Synovial membrane
The synovial membrane is a specialized connective tissue that lines the inner surface of capsules of synovial joints and tendon sheath. It makes direct contact with the fibrous membrane on the outside surface and with the synovial fluid lubricant on the inside surface. In contact with the synovial fluid at the tissue surface are many rounded macrophage-like synovial cells and also type B cells, which are also known as fibroblast-like synoviocytes. Type A cells maintain the synovial fluid by removing wear-and-tear debris. As for the FLS, they produce hyaluronan, as well as other extracellular components in the synovial fluid.
Structure
The synovial membrane is variable but often has two layers- The outer layer, or subintima, can be of almost any type of connective tissue – fibrous, adipose or areolar.
- The inner layer, or intima, consists of a sheet of cells thinner than a piece of paper.
This membrane, together with the cells of the intima, provides something like an inner tube, sealing the synovial fluid from the surrounding tissue.
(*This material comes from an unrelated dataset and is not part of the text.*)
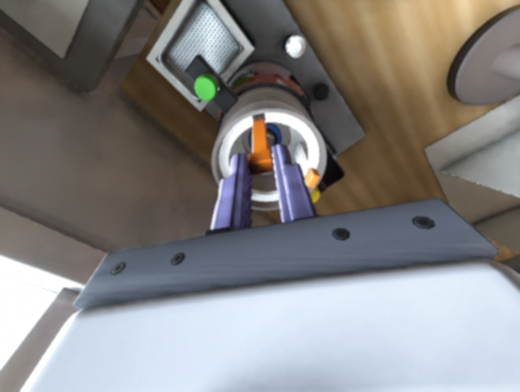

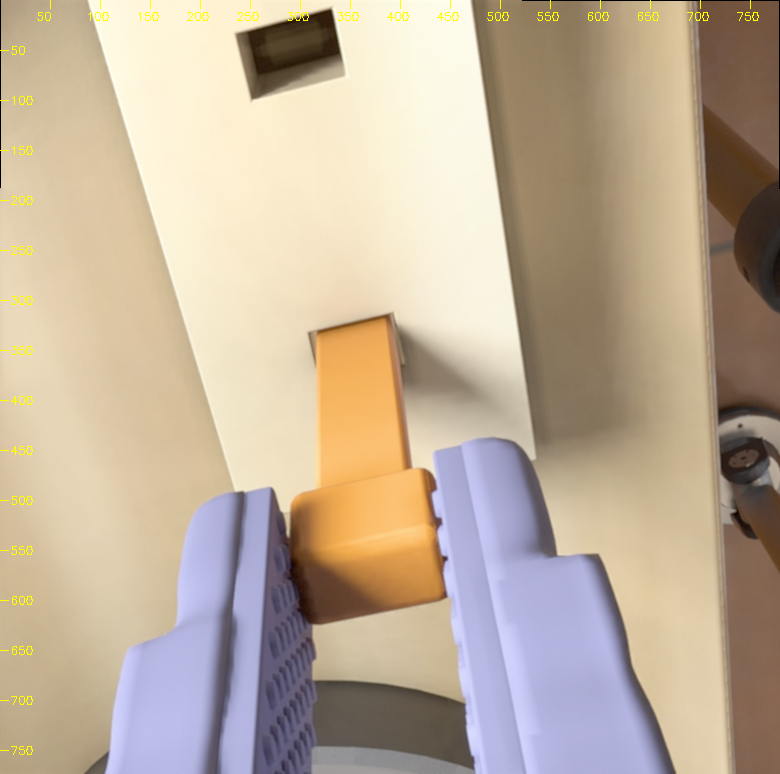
Just beneath the intima, most synovium has a dense net of fenestrated small blood vessels that provide nutrients not only for synovium but also for the avascular cartilage.
In any one position, much of the cartilage is close enough to get nutrition directly from the synovium.
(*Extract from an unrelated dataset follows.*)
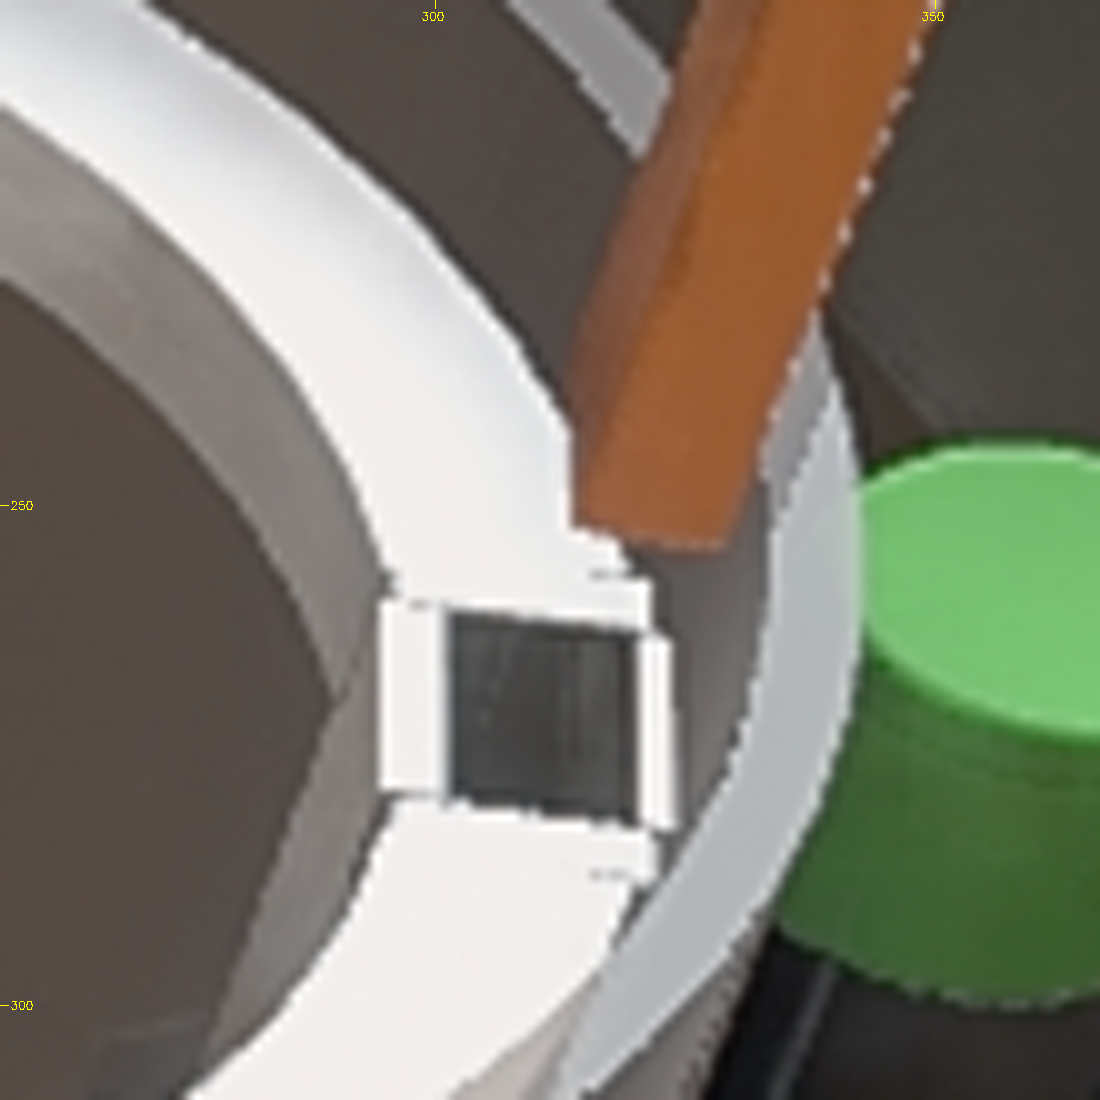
Some areas of cartilage have to obtain nutrients indirectly and may do so either from diffusion through cartilage or possibly by 'stirring' of synovial fluid.
The surface of synovium may be flat or may be covered with finger-like projections or, which, it is presumed, help to allow the soft tissue to change shape as the joint surfaces move one on another.
The synovial fluid can be thought of as a specialised fluid form of synovial extracellular matrix rather than a secretion in the usual sense. The fluid is transudative in nature which facilitates continuous exchange of oxygen, carbon dioxide and metabolites between blood and synovial fluid. This is especially important since it is the major source of metabolic support for articular cartilage. Under normal conditions synovial fluid contain <100/mL of leucocytes in which majority are monocytes.
Synovial cells
The intimal cells are of two types, fibroblast-like synoviocytes or type B cells and macrophage-like synovial cells. Surface cells have no basement membrane or junctional complexes denoting an epithelium despite superficial resemblance.- The fibroblast-like synoviocytes manufacture a long-chain sugar polymer called hyaluronan ; which makes the synovial fluid "ropy"-like egg-white, together with a molecule called lubricin, which lubricates the joint surfaces. The water of synovial fluid is not secreted as such but is effectively trapped in the joint space by the hyaluronan.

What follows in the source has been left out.